Common examples include: - Application logs and events - Sensor readings and IoT data - User activity tracking - Financial transactions - Metrics and monitoring data
The pattern typically uses a format like: {year}-{month}-{day}-{hour} or {timestamp}#{id}
Why is it important?¶
Efficient time-range queries¶
Time-series keys enable efficient queries for specific time ranges without scanning the entire dataset:
// Query all events in December 2024
sk: { between: ['2024-12-01', '2024-12-31'] }
// Query events in a specific hour
sk: { beginsWith: '2024-12-01-14' }
Natural sort order¶
DynamoDB automatically sorts items by sort key, so time-series data is naturally ordered chronologically, making it easy to retrieve the most recent or oldest items.

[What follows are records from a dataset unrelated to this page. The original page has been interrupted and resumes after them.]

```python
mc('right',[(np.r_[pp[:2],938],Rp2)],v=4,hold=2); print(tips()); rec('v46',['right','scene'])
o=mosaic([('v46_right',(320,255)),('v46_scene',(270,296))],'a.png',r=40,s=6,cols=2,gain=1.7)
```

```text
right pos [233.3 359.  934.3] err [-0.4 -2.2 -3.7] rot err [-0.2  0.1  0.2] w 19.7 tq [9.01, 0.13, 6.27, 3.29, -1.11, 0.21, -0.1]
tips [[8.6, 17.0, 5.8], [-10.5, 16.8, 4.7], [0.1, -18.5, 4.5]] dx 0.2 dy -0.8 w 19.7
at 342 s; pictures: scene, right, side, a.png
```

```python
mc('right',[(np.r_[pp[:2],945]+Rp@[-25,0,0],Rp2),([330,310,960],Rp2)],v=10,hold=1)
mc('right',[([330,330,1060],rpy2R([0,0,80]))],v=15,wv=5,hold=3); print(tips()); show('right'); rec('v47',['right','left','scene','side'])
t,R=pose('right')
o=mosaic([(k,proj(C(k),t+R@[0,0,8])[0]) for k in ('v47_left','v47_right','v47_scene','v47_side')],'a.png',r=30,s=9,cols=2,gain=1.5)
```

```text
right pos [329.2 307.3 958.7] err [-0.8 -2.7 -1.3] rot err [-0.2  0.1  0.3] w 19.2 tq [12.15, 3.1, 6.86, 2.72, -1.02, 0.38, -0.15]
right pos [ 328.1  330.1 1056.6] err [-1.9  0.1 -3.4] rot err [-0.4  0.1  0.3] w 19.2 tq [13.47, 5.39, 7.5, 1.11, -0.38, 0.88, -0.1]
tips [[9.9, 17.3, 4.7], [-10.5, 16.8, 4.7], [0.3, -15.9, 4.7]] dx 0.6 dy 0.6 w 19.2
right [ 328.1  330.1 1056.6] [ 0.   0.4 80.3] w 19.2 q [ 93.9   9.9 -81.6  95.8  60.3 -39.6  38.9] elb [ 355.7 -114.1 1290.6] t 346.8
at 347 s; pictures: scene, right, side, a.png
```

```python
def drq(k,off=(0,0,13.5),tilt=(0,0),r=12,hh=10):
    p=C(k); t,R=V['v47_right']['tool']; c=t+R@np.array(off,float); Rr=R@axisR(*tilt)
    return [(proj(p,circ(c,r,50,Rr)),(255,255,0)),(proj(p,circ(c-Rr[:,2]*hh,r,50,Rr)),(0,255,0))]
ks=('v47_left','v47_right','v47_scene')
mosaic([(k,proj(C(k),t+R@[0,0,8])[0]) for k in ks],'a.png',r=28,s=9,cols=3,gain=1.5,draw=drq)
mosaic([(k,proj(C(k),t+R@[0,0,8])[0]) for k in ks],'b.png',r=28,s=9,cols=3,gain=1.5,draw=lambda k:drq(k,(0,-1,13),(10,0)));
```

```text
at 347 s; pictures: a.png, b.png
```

Data lifecycle management¶
Time-based keys make it easy to implement data retention policies using DynamoDB TTL or by archiving old partitions.
Scalability¶
By distributing time-series data across multiple partitions (e.g., by device ID or user ID), you can achieve high write throughput.
Visual representation¶
Time-Series Key Structure
graph LR
A[Entity ID] --> B[Timestamp]
B --> C[SENSOR#123]
C --> D[2024-12-01-14]
style C fill:#4CAF50
style D fill:#2196F3 Time-based queries¶
Querying Time Ranges
graph TD
Query[Query: 2024-12-01 to 2024-12-31]
Query --> D1[2024-12-01-00]
Query --> D2[2024-12-01-14]
Query --> D3[2024-12-15-08]
Query --> D4[2024-12-31-23]
style Query fill:#2196F3
style D1 fill:#4CAF50
style D2 fill:#4CAF50
style D3 fill:#4CAF50
style D4 fill:#4CAF50 Implementation¶
The @ddb-lib/core package provides helper functions for working with time-series keys:
Creating time-series keys¶
Creating Time-Series Keys
import { PatternHelpers } from '@ddb-lib/core'
const timestamp = new Date('2024-12-01T14:30:00Z')
// Hour granularity
const hourKey = PatternHelpers.timeSeriesKey(timestamp, 'hour')
console.log(hourKey) // '2024-12-01-14'
// Day granularity
const dayKey = PatternHelpers.timeSeriesKey(timestamp, 'day')
console.log(dayKey) // '2024-12-01'
// Month granularity
const monthKey = PatternHelpers.timeSeriesKey(timestamp, 'month')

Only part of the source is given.